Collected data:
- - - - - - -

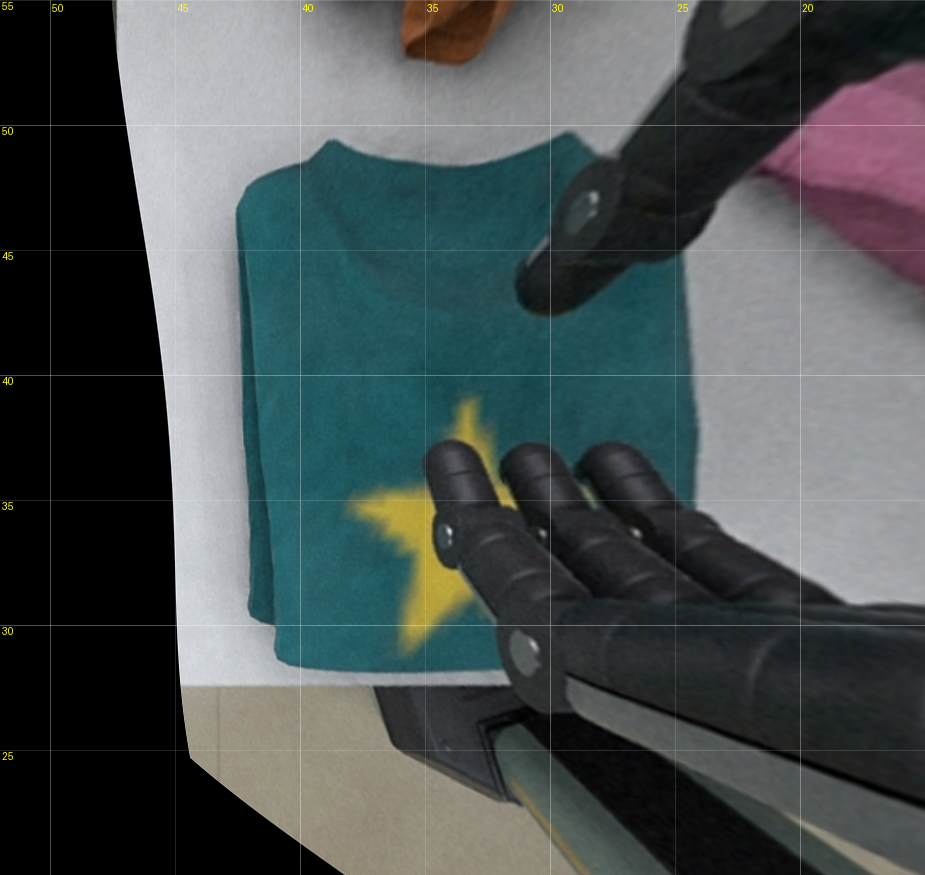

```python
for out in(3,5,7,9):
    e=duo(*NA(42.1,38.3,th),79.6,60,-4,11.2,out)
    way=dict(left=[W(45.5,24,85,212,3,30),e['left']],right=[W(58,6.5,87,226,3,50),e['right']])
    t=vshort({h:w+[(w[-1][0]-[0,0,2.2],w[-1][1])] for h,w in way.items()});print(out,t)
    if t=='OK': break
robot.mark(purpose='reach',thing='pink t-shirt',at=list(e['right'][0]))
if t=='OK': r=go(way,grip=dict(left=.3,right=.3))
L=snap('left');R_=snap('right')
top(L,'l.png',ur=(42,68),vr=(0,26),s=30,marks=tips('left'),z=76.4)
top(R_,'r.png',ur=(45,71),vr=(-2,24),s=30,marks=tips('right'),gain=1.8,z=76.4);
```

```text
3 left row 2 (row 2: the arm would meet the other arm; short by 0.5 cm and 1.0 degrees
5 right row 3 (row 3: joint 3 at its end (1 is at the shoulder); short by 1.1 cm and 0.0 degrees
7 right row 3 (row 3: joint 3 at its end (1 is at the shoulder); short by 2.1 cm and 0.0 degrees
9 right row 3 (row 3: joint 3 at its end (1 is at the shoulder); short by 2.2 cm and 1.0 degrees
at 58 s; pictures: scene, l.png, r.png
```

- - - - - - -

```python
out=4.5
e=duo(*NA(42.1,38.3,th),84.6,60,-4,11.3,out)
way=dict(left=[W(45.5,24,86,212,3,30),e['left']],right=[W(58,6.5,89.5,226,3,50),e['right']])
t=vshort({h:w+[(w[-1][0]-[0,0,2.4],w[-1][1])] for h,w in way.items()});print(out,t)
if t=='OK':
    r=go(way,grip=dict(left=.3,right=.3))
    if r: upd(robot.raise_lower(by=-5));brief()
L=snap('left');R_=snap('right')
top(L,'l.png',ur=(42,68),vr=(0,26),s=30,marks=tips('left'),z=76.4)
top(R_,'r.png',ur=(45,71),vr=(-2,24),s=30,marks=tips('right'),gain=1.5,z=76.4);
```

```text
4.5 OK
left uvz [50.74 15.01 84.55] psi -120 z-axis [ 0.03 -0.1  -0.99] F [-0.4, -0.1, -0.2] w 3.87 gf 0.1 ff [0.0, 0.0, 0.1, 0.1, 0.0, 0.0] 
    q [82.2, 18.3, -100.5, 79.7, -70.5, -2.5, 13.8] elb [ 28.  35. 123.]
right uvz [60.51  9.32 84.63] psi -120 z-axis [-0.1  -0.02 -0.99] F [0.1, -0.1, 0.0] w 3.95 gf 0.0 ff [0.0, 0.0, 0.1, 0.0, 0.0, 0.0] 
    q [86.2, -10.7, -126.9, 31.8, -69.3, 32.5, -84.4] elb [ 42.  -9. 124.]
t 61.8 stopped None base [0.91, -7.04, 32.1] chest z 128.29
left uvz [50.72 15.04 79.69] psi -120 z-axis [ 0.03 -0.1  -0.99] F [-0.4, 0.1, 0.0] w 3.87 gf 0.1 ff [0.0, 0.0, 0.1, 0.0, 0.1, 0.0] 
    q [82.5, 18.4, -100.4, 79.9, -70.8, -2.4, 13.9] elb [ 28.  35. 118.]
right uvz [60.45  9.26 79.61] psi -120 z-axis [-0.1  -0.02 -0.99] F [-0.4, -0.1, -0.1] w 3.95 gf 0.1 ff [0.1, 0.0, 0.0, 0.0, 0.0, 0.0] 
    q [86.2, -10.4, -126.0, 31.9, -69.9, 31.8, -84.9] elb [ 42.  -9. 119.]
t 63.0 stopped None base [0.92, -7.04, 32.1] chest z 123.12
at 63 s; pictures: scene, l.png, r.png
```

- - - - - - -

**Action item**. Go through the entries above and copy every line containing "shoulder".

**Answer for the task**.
5 right row 3 (row 3: joint 3 at its end (1 is at the shoulder); short by 1.1 cm and 0.0 degrees
7 right row 3 (row 3: joint 3 at its end (1 is at the shoulder); short by 2.1 cm and 0.0 degrees
9 right row 3 (row 3: joint 3 at its end (1 is at the shoulder); short by 2.2 cm and 1.0 degrees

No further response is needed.